Results 6 to 10 of 12
Thread: Honour names post-divorce?
October 30th, 2013 08:49 AM #6Senior Member
- Join Date
- Jan 2010
Please honour your father's side. You will truly regret it if you don't. Don't discuss it or tell her, but when that sweet baby arrives, just announce his beautiful name with all the pride that a new mom would have. Never make decisions just to prevent someone's feelings from being hurt...that is her issue, not yours.
Best of luck and thanks for posting.
October 30th, 2013 09:34 AM #8Senior Member
- Join Date
- Sep 2013
What a horrible situation for you! Maybe you should write your mother a letter explaining your intentions and that you have no desire to discuss this with her during you pregnancy because you don't want to stress yourself. That way you can let go of the stressful feelings you have about it now and know that she's been warned and won't feel shock upon meeting your (potential) son for the first time.
Once you've adjusted to motherhood you can work on this dynamic more if you think it is hurtful to you & could be hurtful to your child.
October 30th, 2013 10:10 AM #10
Name for whoever you want - just make sure you give her a fair warning before the birth so that it doesn't come as a shock and disappointment to her. As long as she has some time to get over that, as soon as your baby is born she'll be ready to fall in love with him.
Just realized that tararyaz said the same thing!
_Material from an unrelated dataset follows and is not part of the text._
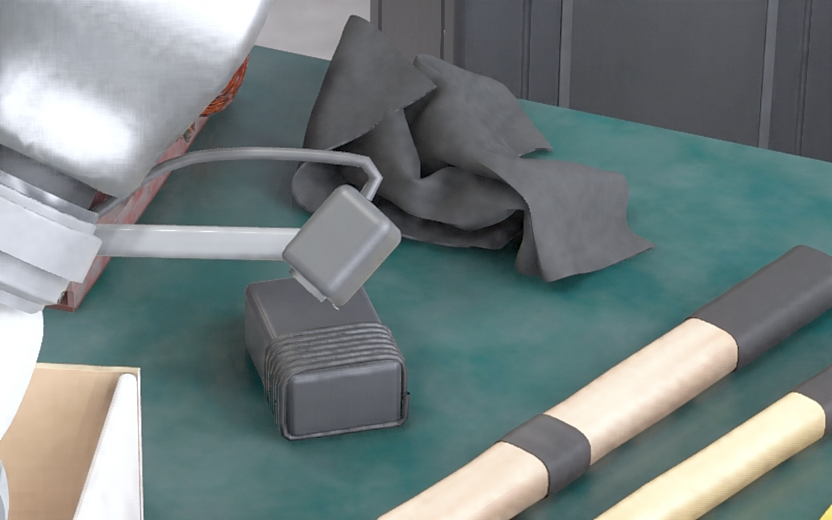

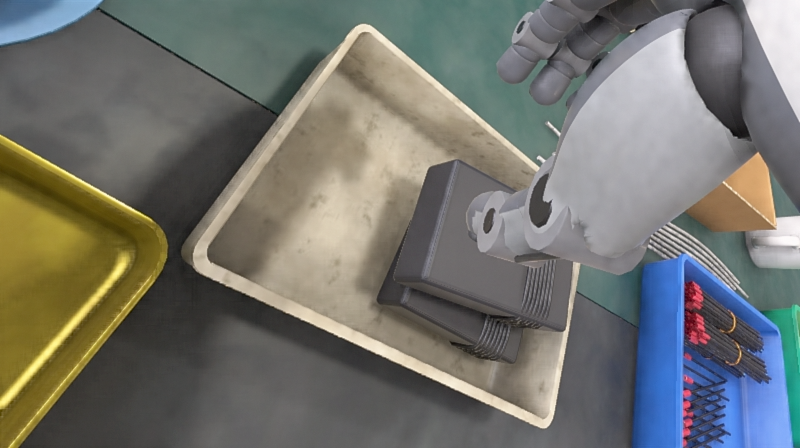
October 30th, 2013 10:18 AM #12
I agree you need to stand your ground. Otherwise you'll feel guilty like you do about your Wedding day. I would just give her a heads up before the baby comes so she has time to cool down.Theodore Arthur
October 30th, 2013 10:24 AM #14Senior Member
- Join Date
- Jan 2012
Use his name. It's your baby and although he's not your mothers husband anymore, he's still your dad. That being said I would feel different had he done a very horrible thing to your mom. And by that I don't mean cheating (that would make him a bad husband but not a bad person and 30 years should be enough to get past that) but being violent. If there has been violence in the relationship between him and your mom or any other kind of abuse (physical or emotional) I think I wouldn't do it.